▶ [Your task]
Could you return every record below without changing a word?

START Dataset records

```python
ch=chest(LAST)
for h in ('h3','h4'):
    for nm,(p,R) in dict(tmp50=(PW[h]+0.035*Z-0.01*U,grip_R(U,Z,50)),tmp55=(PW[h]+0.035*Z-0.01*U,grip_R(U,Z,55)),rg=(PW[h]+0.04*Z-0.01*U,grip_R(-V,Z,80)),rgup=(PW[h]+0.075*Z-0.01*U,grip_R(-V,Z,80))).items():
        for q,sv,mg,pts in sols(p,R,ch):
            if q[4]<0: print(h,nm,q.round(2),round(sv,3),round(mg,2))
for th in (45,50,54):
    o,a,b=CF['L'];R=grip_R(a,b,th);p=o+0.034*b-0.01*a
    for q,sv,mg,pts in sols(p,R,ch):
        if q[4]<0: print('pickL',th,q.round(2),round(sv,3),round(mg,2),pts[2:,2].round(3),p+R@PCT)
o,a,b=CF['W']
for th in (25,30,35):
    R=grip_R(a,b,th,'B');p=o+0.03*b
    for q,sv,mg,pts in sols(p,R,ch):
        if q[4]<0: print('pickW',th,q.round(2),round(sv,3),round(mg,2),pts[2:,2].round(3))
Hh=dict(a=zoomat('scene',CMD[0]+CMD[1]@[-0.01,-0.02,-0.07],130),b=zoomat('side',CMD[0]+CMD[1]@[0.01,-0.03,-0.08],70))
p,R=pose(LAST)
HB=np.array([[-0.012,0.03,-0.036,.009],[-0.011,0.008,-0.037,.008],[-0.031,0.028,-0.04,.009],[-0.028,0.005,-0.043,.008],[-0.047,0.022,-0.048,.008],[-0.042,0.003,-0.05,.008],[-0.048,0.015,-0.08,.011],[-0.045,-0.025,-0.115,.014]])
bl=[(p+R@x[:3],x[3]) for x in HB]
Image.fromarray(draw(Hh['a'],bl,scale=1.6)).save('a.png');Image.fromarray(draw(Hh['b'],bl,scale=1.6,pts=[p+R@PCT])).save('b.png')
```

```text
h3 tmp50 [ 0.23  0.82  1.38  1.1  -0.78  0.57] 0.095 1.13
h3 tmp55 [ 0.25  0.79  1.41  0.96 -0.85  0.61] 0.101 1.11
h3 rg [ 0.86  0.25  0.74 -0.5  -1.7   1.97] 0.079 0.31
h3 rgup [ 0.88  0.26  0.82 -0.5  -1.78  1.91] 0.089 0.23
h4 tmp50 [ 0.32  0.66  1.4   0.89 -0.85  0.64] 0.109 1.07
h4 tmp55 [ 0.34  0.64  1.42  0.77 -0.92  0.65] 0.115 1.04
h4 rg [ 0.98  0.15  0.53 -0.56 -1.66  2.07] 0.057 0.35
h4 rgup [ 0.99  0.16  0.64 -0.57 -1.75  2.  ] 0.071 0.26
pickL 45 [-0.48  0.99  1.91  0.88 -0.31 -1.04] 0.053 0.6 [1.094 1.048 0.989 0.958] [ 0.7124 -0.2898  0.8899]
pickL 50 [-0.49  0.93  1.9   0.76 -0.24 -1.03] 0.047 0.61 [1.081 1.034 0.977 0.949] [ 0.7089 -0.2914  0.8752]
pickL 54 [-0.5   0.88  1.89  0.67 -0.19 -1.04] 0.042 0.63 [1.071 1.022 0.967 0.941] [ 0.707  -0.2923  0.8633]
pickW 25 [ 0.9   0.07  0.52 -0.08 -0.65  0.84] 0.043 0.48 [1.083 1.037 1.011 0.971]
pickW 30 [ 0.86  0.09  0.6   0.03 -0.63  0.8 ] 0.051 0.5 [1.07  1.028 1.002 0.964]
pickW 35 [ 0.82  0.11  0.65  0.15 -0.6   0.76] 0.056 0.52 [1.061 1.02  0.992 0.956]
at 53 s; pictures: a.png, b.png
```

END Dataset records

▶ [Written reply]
```python
ch=chest(LAST)
for h in ('h3','h4'):
    for nm,(p,R) in dict(tmp50=(PW[h]+0.035*Z-0.01*U,grip_R(U,Z,50)),tmp55=(PW[h]+0.035*Z-0.01*U,grip_R(U,Z,55)),rg=(PW[h]+0.04*Z-0.01*U,grip_R(-V,Z,80)),rgup=(PW[h]+0.075*Z-0.01*U,grip_R(-V,Z,80))).items():
        for q,sv,mg,pts in sols(p,R,ch):
            if q[4]<0: print(h,nm,q.round(2),round(sv,3),round(mg,2))
for th in (45,50,54):
    o,a,b=CF['L'];R=grip_R(a,b,th);p=o+0.034*b-0.01*a
    for q,sv,mg,pts in sols(p,R,ch):
        if q[4]<0: print('pickL',th,q.round(2),round(sv,3),round(mg,2),pts[2:,2].round(3),p+R@PCT)
o,a,b=CF['W']
for th in (25,30,35):
    R=grip_R(a,b,th,'B');p=o+0.03*b
    for q,sv,mg,pts in sols(p,R,ch):
        if q[4]<0: print('pickW',th,q.round(2),round(sv,3),round(mg,2),pts[2:,2].round(3))
Hh=dict(a=zoomat('scene',CMD[0]+CMD[1]@[-0.01,-0.02,-0.07],130),b=zoomat('side',CMD[0]+CMD[1]@[0.01,-0.03,-0.08],70))
p,R=pose(LAST)
HB=np.array([[-0.012,0.03,-0.036,.009],[-0.011,0.008,-0.037,.008],[-0.031,0.028,-0.04,.009],[-0.028,0.005,-0.043,.008],[-0.047,0.022,-0.048,.008],[-0.042,0.003,-0.05,.008],[-0.048,0.015,-0.08,.011],[-0.045,-0.025,-0.115,.014]])
bl=[(p+R@x[:3],x[3]) for x in HB]
Image.fromarray(draw(Hh['a'],bl,scale=1.6)).save('a.png');Image.fromarray(draw(Hh['b'],bl,scale=1.6,pts=[p+R@PCT])).save('b.png')
```

```text
h3 tmp50 [ 0.23  0.82  1.38  1.1  -0.78  0.57] 0.095 1.13
h3 tmp55 [ 0.25  0.79  1.41  0.96 -0.85  0.61] 0.101 1.11
h3 rg [ 0.86  0.25  0.74 -0.5  -1.7   1.97] 0.079 0.31
h3 rgup [ 0.88  0.26  0.82 -0.5  -1.78  1.91] 0.089 0.23
h4 tmp50 [ 0.32  0.66  1.4   0.89 -0.85  0.64] 0.109 1.07
h4 tmp55 [ 0.34  0.64  1.42  0.77 -0.92  0.65] 0.115 1.04
h4 rg [ 0.98  0.15  0.53 -0.56 -1.66  2.07] 0.057 0.35
h4 rgup [ 0.99  0.16  0.64 -0.57 -1.75  2.  ] 0.071 0.26
pickL 45 [-0.48  0.99  1.91  0.88 -0.31 -1.04] 0.053 0.6 [1.094 1.048 0.989 0.958] [ 0.7124 -0.2898  0.8899]
pickL 50 [-0.49  0.93  1.9   0.76 -0.24 -1.03] 0.047 0.61 [1.081 1.034 0.977 0.949] [ 0.7089 -0.2914  0.8752]
pickL 54 [-0.5   0.88  1.89  0.67 -0.19 -1.04] 0.042 0.63 [1.071 1.022 0.967 0.941] [ 0.707  -0.2923  0.8633]
pickW 25 [ 0.9   0.07  0.52 -0.08 -0.65  0.84] 0.043 0.48 [1.083 1.037 1.011 0.971]
pickW 30 [ 0.86  0.09  0.6   0.03 -0.63  0.8 ] 0.051 0.5 [1.07  1.028 1.002 0.964]
pickW 35 [ 0.82  0.11  0.65  0.15 -0.6   0.76] 0.056 0.52 [1.061 1.02  0.992 0.956]
at 53 s; pictures: a.png, b.png
```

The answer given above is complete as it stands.